Social media analyts Wisesight say social media is being ‘weaponised’, not only to plan and communicate with fellow protesters, but also “spread the word” of the issues behind their campaign and share their stories with friends. Posts on social media have nearly doubled to 40 million messages a day over the past week. The daily average of posts in past months are around 20-22 million a day.

“Some 40 million messages were posted on social media in Thailand on Oct 15, mainly driven by political strife,” according to Kla Tangsuwan, CEO of Wisesight.

But the increased traffic on social media hasn’t meant that brands are increasing their spending to take advantage of the additional ‘reach’.

In fact, Wisesight say brands are pausing digital media spending after the political conflict ramped up this week.
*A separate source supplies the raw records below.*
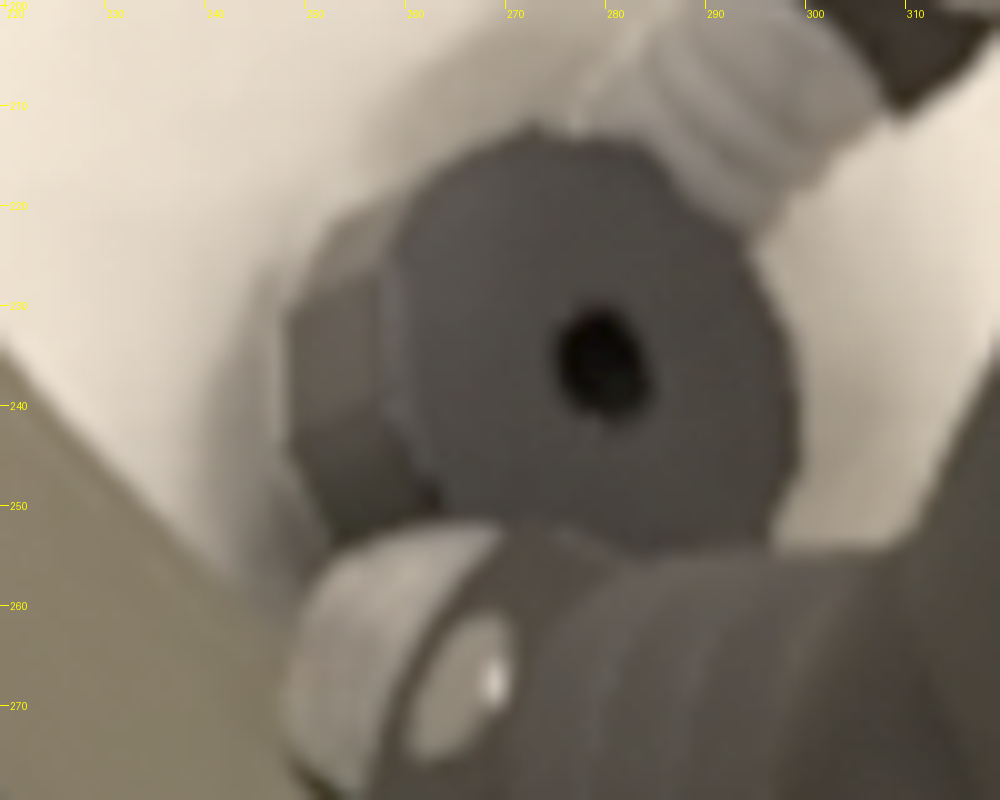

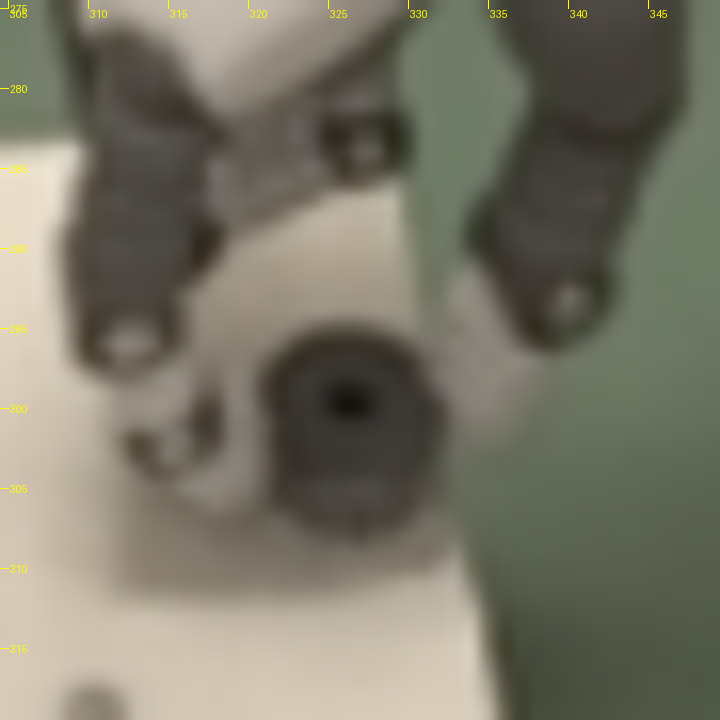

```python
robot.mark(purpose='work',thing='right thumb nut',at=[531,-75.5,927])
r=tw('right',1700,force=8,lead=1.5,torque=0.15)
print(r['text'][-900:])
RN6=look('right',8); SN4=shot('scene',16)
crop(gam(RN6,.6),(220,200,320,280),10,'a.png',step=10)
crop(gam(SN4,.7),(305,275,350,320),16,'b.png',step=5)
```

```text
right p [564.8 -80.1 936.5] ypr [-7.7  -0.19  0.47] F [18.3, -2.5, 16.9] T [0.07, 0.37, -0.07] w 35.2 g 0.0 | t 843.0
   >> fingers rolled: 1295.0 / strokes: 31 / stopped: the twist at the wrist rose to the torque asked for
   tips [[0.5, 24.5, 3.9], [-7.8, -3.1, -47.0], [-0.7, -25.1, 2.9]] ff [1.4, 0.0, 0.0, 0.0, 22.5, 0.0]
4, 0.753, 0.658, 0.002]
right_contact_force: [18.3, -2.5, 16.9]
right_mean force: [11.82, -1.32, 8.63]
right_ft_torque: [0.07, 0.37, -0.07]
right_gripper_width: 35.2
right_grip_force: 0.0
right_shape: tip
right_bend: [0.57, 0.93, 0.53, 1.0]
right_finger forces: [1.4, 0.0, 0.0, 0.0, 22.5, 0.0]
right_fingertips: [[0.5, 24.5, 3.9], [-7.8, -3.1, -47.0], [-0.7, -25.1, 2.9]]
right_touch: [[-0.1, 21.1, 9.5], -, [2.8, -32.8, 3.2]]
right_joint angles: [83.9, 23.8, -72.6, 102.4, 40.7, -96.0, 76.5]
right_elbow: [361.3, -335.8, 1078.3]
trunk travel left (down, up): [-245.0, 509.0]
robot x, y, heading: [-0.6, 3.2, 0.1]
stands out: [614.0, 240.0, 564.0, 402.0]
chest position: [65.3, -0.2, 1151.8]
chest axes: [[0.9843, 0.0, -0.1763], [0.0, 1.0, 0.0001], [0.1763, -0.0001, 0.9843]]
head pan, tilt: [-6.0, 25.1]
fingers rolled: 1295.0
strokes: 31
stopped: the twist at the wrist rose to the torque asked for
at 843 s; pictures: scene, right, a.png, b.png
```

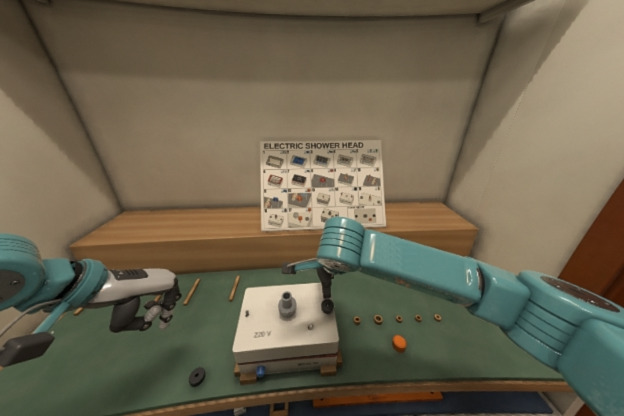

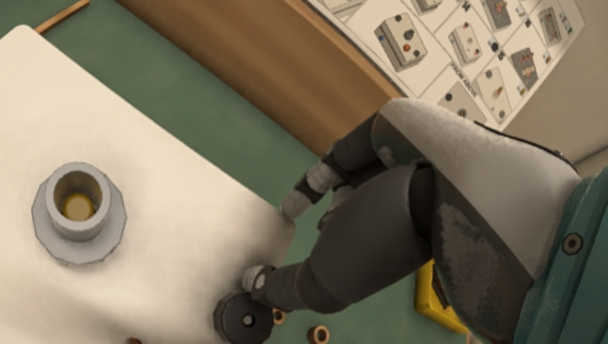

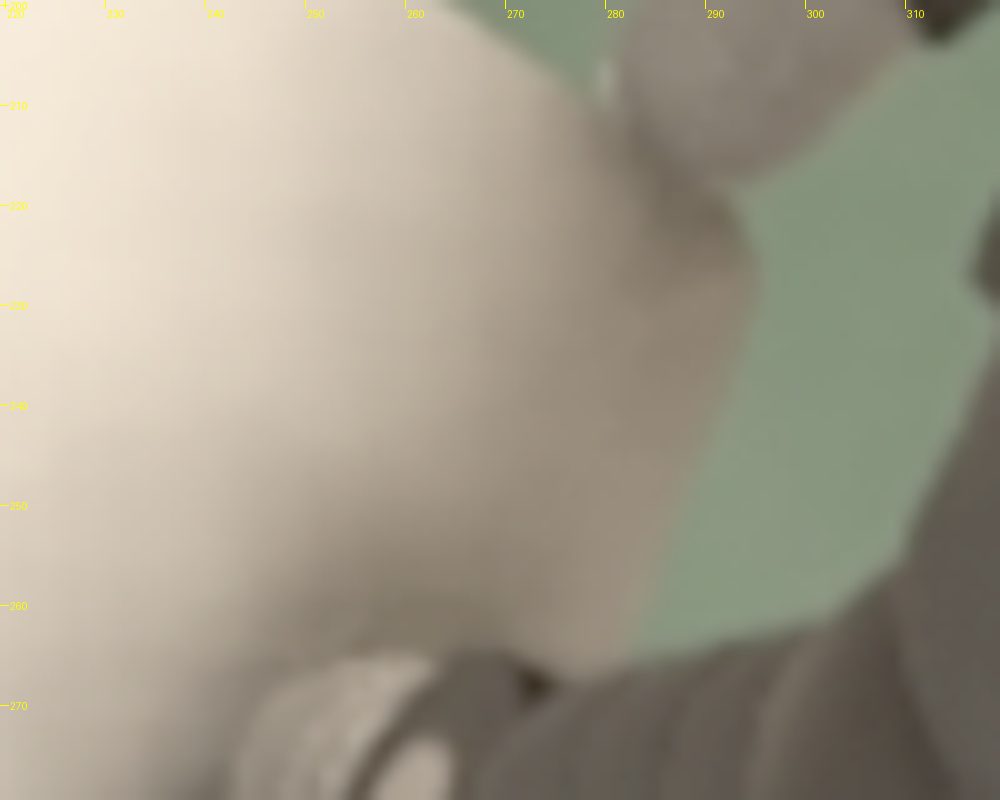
Usually digital media spend spikes in Q4 with the approaching festive season, a peak buying time for consumers. Media were hoping that sentiment would rebound as the world “pandemic” started the settle in October, but fresh political protests, and a surge in new global Covid-19 cases, have caused brands to “pause or wait and see”.

“Brands have begun to hold back on digital media spending in the fourth quarter as political messages flood online platforms, drawing attention away from commercial activity.”

According to the business director of Media Intelligence, Pawat Ruangdejworachai, businesses are pausing their media spend.

“They lack confidence and are hard to gain attraction from audiences that have more interest in political movements.”

The report also notes that Thailand’s social media landscape, and broader media landscape generally, are entering a new paradigm where usage is driven mainly by Generations Y and Z who use their media intuitively and consume it in real time, the vast majority on their smartphones.

Gen Y. Gen Y, or Millennials, were born between 1980 and 1994. They are currently between 24-39 years old.

Gen Z. Gen Z is the newest generation to be named and were born between 1996 and 2015. They are currently between 5-24 years old.

According to Media Intelligence, media spending is expected to fall 20% in Thailand to 71.2 billion baht this year. Internet channels are forecast to be the only media which will see growth this year, up 0.5% to 19.7 billion baht.